In 1995, Bellcore released another type of modulation, similar to Bell 202, in which it became possible to transmit caller ID information and even provide call-disposition options while the user was already on the telephone. This service became known in some markets as call waiting ID, or (when it was combined with call-disposition options), Call Waiting Deluxe; it is technically referred to as Analog Display Services Interface. "Call Waiting Deluxe" is the Bellcore (now Telcordia Technologies) term for Type II caller ID with Disposition Options.

This CLASS-based POTS-telephone calling feature works by combining the services of call waiting with caller ID but also introduces an "options" feature that, in conjunction with certain screen-based telephones, or other capable equipment, gives a telephone user the option to

  • Switch: Place the current call on hold to take the second call (not a new feature)
  • Hang-up: Disconnect the current call and take the second call (not a new feature)
  • Please Hold: Send the caller either a custom or telephone-company-generated voice message asking the caller to hold
  • Forward to Voice Mail: Send the incoming caller to the recipient’s voice mail service.
  • Join: Add the incoming caller to the existing conversation.

Operation[edit]

In the United States, caller ID information is sent to the called party by the telephone switch as an analogue data stream (similar to data passed between two modems), using Bell 202 modulation between the first and second rings, while the telephone unit is still on hook. If the telephone call is answered too quickly after the first ring, caller ID information will not be transmitted to the recipient. There are two types of caller ID, number only and name+number. Number-only caller ID is called Single Data Message Format (SDMF), which provides the caller's telephone number, the date and time of the call. Name+number caller ID is called Multiple Data Message Format (MDMF), which in addition to the information provided by SDMF format, can also provide the directory listed name for the particular number. Caller ID readers which are compatible with MDMF can also read the simpler SDMF format, but an SDMF caller ID reader will not recognize an MDMF data stream, and will act as if there is no caller ID information present, e.g. as if the line is not equipped for caller ID.
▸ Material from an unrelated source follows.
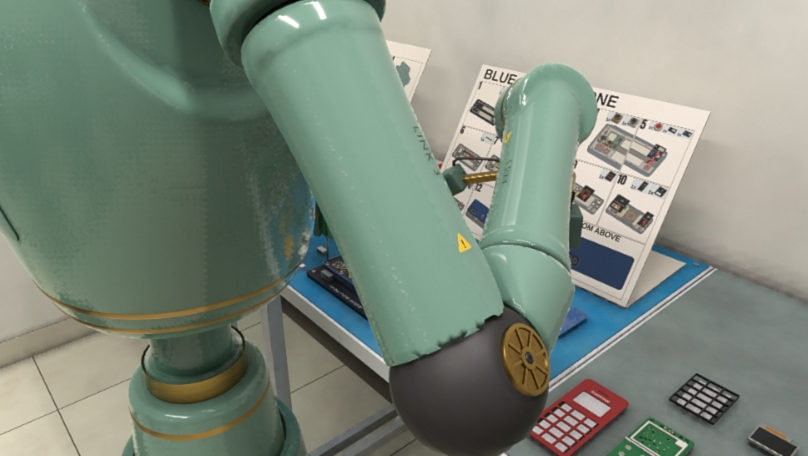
Instead of sending the caller ID in between the first and second ring, some systems use a "line reversal" to announce the caller ID, or caller ID signals are simply sent without any announcement. Instead of Bell 202, the European alternative V.23 is sometimes used, (without the 75-baud reverse channel) or the data is sent using DTMF signalling.
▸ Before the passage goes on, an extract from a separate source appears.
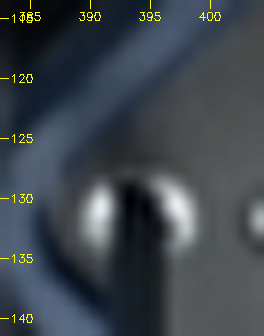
In general, CID as transmitted from the origin of the call is only the calling party's full phone number (including area code, and including international access code and country code if it's an international call). The calling party name is added by the consumer's terminating central office if the consumer has subscribed to that service. Calling name delivery is not automatic. An SS7 (or Signalling System 7) TCAP query may be launched by the called party's central office, in order to retrieve the information for Calling Name delivery to the caller ID equipment at the consumer's location, if the caller's name has not already been associated with the calling party's line at the originating central office. Canadian systems using CCS7 automatically (but not in all cases) send the calling name with the call set-up and routing information at the time of the call.
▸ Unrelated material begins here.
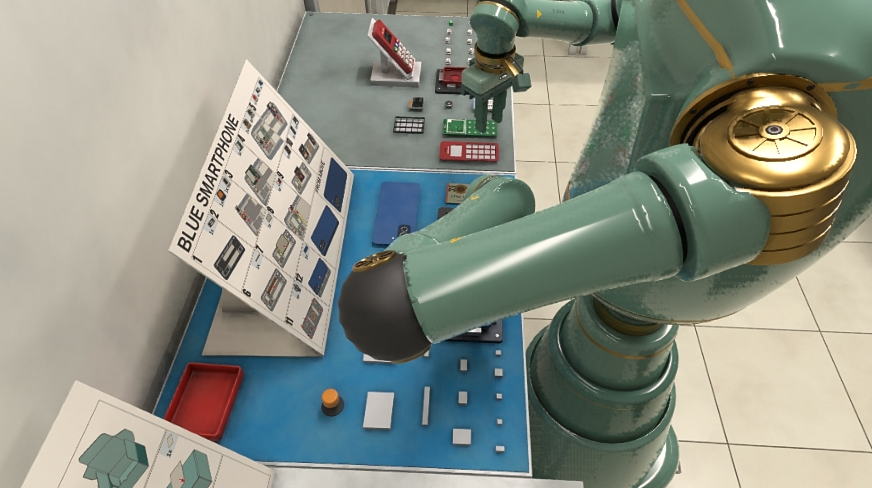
To look up the name associated with a phone number, the carrier in some instances has to access that information from a third-party database, and some database providers charge a small[clarification needed] fee for each access to such databases. To avoid such charges, some carriers will report the name as "unavailable", or will report the name as "(city), (state)" based on the phone number, particularly for wireless callers. For 800 numbers, they may report a string such as TOLLFREE NUMBER if the name is not available in a database.

Uses[edit]

Telemarketing[edit]

Telemarketing organisations often spoof caller ID. In some instances, this is done to provide a "central number" for consumers to call back, such as an 800 number, rather than having consumers call back the outbound call centre where the call actually originated. However, some telemarketers block or fraudulently spoof caller ID to prevent being traced. It is against United States federal law for telemarketers to block or to send false caller ID.[7] Individuals can bring civil suits and the Federal Communications Commission (FCC) can fine companies or individuals that are illegally spoofing or blocking their caller ID.[citation needed]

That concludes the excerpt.